Фон Бассет перелистывал две странички описания фильма, как если бы мог прочесть там слова, пригодные в данной ситуации для вежливого отказа. Соколовски искал что-то в карманах. Гросс посмотрел на Гибштейна: Гибштейн неловко сказал: «Прекрасный фильм. Ну что же, надо подумать, надо подумать». Клаусе сидел в дальнем углу и явно был рад, что выпадает из поля зрения режиссера. Гросс с трудом повернул шею (не слушались мышцы от свинцовой усталости, и он боялся, что в один прекрасный момент просто упадут веки и он не сможет открыть глаза, честное слово) и посмотрел на Беллу. Белла не прятала глаз и не пыталась занять руки – она сцепила пальцы, положила кулаки на спинку стоящего впереди кресла и смотрела на Гросса понимающе и открыто, и тогда он сказал, стараясь заставить свой голос звучать нормально (не получилось):
– Начните вы, Белла.
Еще несколько секунд она молчала. Потом вздохнула.

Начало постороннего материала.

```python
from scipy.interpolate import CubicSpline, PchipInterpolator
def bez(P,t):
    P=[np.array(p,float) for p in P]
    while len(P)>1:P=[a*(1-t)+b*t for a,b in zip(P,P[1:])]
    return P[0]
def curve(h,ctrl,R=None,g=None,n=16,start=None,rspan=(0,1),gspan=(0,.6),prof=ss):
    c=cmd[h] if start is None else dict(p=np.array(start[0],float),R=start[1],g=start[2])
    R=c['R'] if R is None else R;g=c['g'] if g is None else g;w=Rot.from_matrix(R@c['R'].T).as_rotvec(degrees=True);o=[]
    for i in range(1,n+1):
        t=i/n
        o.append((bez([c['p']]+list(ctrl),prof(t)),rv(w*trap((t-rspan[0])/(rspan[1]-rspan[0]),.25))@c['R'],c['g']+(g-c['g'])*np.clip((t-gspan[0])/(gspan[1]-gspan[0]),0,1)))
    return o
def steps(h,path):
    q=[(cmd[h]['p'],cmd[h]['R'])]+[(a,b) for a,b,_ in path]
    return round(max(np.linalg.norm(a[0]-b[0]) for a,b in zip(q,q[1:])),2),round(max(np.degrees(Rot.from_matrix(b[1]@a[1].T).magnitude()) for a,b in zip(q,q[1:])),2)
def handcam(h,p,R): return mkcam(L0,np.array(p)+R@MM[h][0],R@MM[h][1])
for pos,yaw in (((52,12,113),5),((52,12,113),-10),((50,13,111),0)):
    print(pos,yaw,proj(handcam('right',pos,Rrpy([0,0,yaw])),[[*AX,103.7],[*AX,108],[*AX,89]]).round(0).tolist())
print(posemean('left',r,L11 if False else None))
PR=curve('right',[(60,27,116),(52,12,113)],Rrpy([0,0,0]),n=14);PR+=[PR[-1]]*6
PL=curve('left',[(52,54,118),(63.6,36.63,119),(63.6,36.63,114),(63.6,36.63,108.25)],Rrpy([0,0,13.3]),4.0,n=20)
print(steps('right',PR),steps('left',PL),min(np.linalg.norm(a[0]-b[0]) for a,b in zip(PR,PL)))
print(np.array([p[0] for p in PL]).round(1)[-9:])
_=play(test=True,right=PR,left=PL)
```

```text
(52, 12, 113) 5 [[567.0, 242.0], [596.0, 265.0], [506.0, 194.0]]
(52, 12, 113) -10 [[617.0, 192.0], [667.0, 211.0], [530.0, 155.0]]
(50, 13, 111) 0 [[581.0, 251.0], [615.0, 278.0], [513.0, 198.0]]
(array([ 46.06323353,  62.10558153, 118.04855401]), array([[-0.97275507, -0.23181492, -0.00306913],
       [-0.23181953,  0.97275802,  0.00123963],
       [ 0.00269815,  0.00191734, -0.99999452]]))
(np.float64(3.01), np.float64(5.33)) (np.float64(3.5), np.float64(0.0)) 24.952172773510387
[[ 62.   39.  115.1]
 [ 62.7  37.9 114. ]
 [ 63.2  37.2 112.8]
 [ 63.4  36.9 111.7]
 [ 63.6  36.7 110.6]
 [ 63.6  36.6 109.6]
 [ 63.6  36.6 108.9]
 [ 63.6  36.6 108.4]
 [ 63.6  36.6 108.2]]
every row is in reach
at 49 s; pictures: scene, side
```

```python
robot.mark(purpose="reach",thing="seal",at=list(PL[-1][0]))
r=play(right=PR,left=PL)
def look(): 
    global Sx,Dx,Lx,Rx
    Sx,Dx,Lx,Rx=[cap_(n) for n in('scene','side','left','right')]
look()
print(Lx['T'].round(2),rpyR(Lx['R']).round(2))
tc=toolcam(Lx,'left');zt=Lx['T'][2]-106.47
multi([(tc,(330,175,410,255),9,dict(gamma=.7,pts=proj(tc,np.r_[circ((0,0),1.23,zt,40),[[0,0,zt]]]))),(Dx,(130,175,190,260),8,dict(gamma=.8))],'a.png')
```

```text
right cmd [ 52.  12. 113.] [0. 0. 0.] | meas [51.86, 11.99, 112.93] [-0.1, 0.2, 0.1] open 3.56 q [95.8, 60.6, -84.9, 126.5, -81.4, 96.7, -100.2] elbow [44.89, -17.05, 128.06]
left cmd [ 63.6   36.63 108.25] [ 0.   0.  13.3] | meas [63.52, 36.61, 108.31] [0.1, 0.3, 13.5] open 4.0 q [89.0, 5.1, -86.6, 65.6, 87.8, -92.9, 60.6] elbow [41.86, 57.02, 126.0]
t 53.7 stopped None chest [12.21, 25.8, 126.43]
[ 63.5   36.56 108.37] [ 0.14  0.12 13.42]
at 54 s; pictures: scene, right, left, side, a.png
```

– Йонг, это очень талантливый фильм, очень. И вы растете на глазах, и все прекрасно. У моих коллег другая специфика и, наверное, другие вопросы, но касательно себя как дистрибьютора я могу сказать следующее: этот фильм не для моей компании. Его может оценить узкий круг интеллектуалов, для остальных – это очень скучное кино про человеческие отношения, простите, я понимаю, что звучит жестоко, но я повторяю – «для остальных». Лично я как зритель благодарна вам за этот фильм, хотя, конечно, все это вызывает у меня двойственные чувства. Но большинству будет трудно, потому что для понимания всей глубины происходящего – надо очень хорошо представлять себе описываемые исторические события. Я смотрела вашу «Белую смерть» и жалела, что ее не купили мы и что нас опередила «Люфт-Аффе», – потому что понимала, какой у него будет прокат, пусть даже «Люфт-Аффе» теперь три года не вылезет из судов и фильм изъяли из проката после третьего показа. Я была готова на такой же демарш с этим вашим фильмом и была рада, что вы меня пригласили. Но еще раз – я объясню и простите, что я прозвучу жестоко: в отличие от «Белой Африки» («Белой смерти» – автоматически поправил Гpocc; Белла кивнула) этот сет не окупит мой демарш. Морально не окупит, я не о деньгах говорю. Потому что мой демарш пройдет незамеченным. Вы умный и интересующийся историей человек, Йонг. Я тоже в меру интересуюсь историей, и поэтому мне небезразлично то, что вы нам здесь показали. Но таких, как мы с вами, мало. Большинство просто не поймет, о чем речь.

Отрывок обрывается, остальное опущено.